И вот как-то ночью я увидела сон: я увидела Хендрика. Он то широко улыбался, обнажая испорченные зубы и брызгая слюной; то казался подавленным, съежившимся, будто ему холодно; я смотрела на его встрепанные волосы, пряди которых торчали в разные стороны; я знала, что временами он ненормален, и все-таки не боялась его, ощущала прежнюю детскую доверчивость к нему. Мы говорили о его брате, хотя и сейчас, во сне, я не воспринимала их как братьев — скорее, Хендрик представлялся мне моим собственным братом. Я как будто искала у него помощи; говорила, что люблю Энделя, что он не просто нравится мне или я в него влюблена, а что ничего подобного со мной никогда не случалось, что он близок мне, как-то по-особенному близок, и если он чувствует то же самое, то нельзя же нас за это осуждать. Я видела, что Хендрик готов нам помочь, что он на нашей стороне, и в то же время я чувствовала, что он слишком слаб для того, чтобы можно было на него положиться, казалось, я всем своим существом ощущала, как ему плохо: у него высокая температура, его бросает то в жар, то в холод, голова странно гудит; ему трудно воспринимать реальность как реальное, верить, что он бодрствует, трудно заставить себя нести за что-то ответственность. Я понимала, что на самом деле не сплю, и я сказала Хендрику: «Все бы ничего — самой смерти я не боюсь, но мне не по себе от сознания, что меня убьют».

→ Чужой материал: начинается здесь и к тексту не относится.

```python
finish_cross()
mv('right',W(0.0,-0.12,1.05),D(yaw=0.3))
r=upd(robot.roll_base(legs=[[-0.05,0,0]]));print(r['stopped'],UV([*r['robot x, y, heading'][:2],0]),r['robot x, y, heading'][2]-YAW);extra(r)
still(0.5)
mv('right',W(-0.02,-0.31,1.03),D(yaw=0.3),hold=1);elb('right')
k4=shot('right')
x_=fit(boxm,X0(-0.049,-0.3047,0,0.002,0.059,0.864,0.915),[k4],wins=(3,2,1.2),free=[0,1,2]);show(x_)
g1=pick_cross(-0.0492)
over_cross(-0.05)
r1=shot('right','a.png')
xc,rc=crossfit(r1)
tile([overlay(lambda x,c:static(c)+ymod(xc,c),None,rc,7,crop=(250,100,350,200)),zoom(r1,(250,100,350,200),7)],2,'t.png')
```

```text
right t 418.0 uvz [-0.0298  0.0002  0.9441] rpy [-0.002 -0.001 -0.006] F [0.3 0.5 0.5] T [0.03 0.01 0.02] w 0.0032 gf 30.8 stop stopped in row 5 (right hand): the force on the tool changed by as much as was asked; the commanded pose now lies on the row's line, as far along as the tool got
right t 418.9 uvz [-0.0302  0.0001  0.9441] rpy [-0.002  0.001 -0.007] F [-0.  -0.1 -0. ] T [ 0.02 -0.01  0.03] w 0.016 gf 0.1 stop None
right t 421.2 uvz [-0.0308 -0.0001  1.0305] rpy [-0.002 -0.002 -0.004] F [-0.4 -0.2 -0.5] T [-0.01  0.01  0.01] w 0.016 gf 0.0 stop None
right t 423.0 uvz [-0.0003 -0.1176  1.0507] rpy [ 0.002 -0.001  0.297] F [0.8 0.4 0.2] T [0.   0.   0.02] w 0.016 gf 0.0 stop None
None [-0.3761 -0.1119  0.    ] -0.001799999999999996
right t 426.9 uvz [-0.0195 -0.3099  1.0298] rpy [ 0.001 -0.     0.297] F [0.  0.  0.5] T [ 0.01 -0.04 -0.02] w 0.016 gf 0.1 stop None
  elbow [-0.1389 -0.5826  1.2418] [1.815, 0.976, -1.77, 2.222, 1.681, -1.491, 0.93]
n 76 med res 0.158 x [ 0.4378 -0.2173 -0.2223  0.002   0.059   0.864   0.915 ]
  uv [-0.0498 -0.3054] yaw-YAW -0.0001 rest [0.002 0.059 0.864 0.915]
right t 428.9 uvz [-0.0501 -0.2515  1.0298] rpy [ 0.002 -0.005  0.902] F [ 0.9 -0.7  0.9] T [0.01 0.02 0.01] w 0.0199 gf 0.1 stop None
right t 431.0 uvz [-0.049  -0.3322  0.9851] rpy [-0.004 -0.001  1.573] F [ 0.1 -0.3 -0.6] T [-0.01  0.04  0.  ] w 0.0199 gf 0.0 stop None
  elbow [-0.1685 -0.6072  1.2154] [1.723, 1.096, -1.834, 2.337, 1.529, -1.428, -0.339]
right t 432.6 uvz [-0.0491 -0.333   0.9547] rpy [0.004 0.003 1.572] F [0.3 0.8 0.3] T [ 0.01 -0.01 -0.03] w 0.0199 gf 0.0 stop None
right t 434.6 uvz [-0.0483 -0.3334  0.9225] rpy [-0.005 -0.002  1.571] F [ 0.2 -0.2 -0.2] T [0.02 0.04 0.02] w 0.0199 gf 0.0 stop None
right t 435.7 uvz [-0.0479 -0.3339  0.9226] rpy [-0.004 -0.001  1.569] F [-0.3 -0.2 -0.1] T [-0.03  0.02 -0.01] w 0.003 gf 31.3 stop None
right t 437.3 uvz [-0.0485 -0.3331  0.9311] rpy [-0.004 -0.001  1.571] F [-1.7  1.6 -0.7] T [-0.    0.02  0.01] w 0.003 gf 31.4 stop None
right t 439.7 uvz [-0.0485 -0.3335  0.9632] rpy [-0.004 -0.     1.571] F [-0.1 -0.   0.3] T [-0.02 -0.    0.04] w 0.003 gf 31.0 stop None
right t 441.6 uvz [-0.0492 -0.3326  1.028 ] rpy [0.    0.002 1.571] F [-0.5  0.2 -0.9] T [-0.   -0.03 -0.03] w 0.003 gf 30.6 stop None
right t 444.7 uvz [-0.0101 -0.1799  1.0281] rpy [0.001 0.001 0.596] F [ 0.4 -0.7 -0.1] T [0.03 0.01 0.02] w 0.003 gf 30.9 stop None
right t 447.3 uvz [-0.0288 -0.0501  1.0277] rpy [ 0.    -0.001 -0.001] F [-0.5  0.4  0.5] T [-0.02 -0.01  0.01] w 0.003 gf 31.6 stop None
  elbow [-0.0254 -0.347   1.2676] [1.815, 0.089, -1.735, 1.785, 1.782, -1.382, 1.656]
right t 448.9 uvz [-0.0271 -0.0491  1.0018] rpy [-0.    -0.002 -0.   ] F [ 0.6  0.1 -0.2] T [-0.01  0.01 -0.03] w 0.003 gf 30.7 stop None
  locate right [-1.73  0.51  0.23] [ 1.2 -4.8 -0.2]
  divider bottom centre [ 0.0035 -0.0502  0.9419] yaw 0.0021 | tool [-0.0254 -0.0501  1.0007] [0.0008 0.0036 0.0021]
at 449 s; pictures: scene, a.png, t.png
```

Я почему-то знала, что меня убьют, и меня действительно охватил ужас оттого, что срок, когда явится женщина-убийца, уже определен, и я не могу его изменить; к тому же сознание этого угнетало меня, во всем этом было что-то унизительное — смерть не придет неожиданно, случайно, как к дикому животному, она наступит как будничное явление в заранее назначенный час — будто я боров, откормленный на рождество.

Мы разговаривали на улице. Шел мокрый снег. Было скользко. Вдоль длинной белой дороги бежали черные ледяные полосы. Мы стали кататься по ним. Одну из улиц преградила продолговатая горка, похожая на буханку хлеба. Хендрик почему-то стал съезжать с нее на животе, головой вперед. В это мгновение я подумала, что самое большое счастье на свете — это умереть сумасшедшей. Может быть, из-за ужаса, все еще не покидавшего меня, я представила себе блаженное забытье, куда не сможет проникнуть страх, где смерть разом перережет киноленту, а сон продолжится еще секунду после того, как лента перерезана.